Houston Chronicle

State residency is tricky in tax season

- By Paul Sullivan

Every year around this time, people grumble about their tax bills. This year, taxpayers who lost the deduction for state and local taxes in the 2017 tax overhaul bill — mainly those in California and states in the Northeast — are going to grumble more. And for some, that grousing has turned to talk of fleeing to lower-tax states.

Those wealthy enough to own homes in multiple states will want to have their cake and eat it, too. Some will try to establish residency in one of the seven states that have no state income tax: Alaska, Florida, Nevada, South Dakota, Texas, Washington and Wyoming.

In doing so, they will reduce their tax bills substantia­lly: up to 13 percentage points for California residents, for instance, or nearly 9 points for those in New York and New Jersey.

The people trying to take advantage of this strategy have always been a target of state tax collectors, but financial advisers say states such as California and New York have stepped up their collection efforts, and they urge caution for anyone considerin­g this approach.

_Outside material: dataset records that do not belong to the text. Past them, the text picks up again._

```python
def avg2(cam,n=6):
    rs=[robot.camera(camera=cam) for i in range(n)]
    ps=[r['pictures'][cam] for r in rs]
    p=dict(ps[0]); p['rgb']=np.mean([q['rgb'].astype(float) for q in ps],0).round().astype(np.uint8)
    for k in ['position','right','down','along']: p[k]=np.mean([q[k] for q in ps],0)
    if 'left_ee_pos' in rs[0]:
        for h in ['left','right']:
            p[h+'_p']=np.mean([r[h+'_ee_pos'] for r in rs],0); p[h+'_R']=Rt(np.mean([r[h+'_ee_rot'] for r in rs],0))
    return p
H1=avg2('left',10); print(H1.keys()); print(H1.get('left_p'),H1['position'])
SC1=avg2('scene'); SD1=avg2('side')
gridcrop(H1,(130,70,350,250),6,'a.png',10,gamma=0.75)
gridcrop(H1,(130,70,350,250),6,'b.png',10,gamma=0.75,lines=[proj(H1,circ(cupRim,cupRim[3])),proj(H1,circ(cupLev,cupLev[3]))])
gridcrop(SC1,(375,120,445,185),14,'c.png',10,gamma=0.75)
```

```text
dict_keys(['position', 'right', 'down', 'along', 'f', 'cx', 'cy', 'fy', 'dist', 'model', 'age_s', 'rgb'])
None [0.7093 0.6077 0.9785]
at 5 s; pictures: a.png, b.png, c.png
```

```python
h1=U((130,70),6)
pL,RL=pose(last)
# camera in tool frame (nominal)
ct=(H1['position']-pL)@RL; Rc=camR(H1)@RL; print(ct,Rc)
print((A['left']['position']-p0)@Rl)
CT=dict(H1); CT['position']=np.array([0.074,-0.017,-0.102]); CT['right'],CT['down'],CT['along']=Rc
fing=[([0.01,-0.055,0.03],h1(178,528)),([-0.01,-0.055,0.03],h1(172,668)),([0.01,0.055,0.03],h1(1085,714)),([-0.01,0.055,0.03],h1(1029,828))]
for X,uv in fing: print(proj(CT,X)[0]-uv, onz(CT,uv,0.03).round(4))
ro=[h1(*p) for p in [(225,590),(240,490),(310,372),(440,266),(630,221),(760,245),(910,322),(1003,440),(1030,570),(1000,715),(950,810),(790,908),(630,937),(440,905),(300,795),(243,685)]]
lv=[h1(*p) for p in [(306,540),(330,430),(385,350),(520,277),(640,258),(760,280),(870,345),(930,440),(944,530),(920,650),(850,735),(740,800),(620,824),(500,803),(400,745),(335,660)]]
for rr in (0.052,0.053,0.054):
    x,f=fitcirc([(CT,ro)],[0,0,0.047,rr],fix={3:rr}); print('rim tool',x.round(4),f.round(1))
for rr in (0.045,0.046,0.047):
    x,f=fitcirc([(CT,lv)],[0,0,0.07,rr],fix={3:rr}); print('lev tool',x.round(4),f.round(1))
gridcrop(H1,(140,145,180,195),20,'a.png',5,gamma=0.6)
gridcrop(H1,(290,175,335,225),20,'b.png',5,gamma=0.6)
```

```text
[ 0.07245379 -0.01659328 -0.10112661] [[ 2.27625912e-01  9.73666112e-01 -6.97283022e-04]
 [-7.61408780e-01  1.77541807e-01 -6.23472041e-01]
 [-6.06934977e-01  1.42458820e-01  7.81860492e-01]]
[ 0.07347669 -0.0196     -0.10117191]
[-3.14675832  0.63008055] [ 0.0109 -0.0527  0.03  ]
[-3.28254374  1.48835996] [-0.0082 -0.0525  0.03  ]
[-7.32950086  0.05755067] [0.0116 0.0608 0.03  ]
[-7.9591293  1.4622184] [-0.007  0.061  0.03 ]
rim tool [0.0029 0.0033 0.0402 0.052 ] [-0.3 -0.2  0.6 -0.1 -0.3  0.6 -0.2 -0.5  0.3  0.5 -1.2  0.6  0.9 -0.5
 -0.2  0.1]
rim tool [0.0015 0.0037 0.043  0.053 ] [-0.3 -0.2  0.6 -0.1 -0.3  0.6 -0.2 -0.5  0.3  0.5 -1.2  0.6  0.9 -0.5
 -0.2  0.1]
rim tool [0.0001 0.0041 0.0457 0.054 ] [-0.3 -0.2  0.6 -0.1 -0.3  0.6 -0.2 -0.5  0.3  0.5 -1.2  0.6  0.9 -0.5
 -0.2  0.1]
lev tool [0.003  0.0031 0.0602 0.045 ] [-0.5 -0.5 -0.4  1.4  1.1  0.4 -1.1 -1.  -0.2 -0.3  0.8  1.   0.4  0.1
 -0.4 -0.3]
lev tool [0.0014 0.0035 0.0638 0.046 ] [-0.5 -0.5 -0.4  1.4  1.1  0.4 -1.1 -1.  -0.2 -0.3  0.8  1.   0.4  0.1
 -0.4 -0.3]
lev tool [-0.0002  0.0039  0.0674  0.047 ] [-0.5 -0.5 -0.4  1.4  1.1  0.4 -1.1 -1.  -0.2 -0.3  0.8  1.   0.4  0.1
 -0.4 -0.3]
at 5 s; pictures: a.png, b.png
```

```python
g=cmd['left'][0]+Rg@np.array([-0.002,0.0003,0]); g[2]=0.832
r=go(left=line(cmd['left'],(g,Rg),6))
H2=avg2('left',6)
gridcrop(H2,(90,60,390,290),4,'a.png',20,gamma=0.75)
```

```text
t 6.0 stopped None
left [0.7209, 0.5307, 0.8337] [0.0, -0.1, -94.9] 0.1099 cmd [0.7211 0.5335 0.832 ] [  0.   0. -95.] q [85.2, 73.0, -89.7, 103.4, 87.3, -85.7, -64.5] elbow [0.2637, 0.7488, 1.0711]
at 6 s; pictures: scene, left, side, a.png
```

Wealthy taxpayers have long assumed that spending a minimum of 183 days, or six months plus one day, in a residence outside a high-tax state would be sufficient to avoid taxes in that state. But advisers note this long-held belief is not a sophistica­ted approach.

“There are some states that have strict day counts, but California is much more subjective,” said Chris Campbell, a principal at Deloitte Tax. “Generally speaking, you can be a resident of California for tax purposes after a few days or months.”

New York tax collectors assume you are living in their state — even if you are spending the majority of your time elsewhere — and expect to be paid accordingl­y.

“In the tax world, you’re guilty until you prove yourself innocent,” said Timothy P. Noonan, a partner at Hodgson Russ, a law firm where he focuses on state and local tax law issues. “If you can’t prove where you were, the state will assume you were in their state.”

So much for flying off to Nevada or Florida and leaving your state tax bill behind.

In the high-stakes game of tax collecting, states can seek unpaid tax bills that climb into the tens of millions of dollars. People who have legitimate­ly moved to a different state have to be ready to prove their residency. But so do executives who travel around the country for work.

The first requiremen­t is proving your state residency. For most people, a driver’s license will suffice. But for wealthier taxpayers who have homes in two or more states, it’s not so easy.

There are apps like Monaeo, TaxBird and TaxDay, which count days spent in each state, alerting people when they get too close to the 183-day limit.

Michael Kosnitzky, a partner at the law firm Pillsbury Winthrop Shaw Pittman, who divides his time among Colorado, Florida and New York, said that counting days was insufficie­nt and misleading.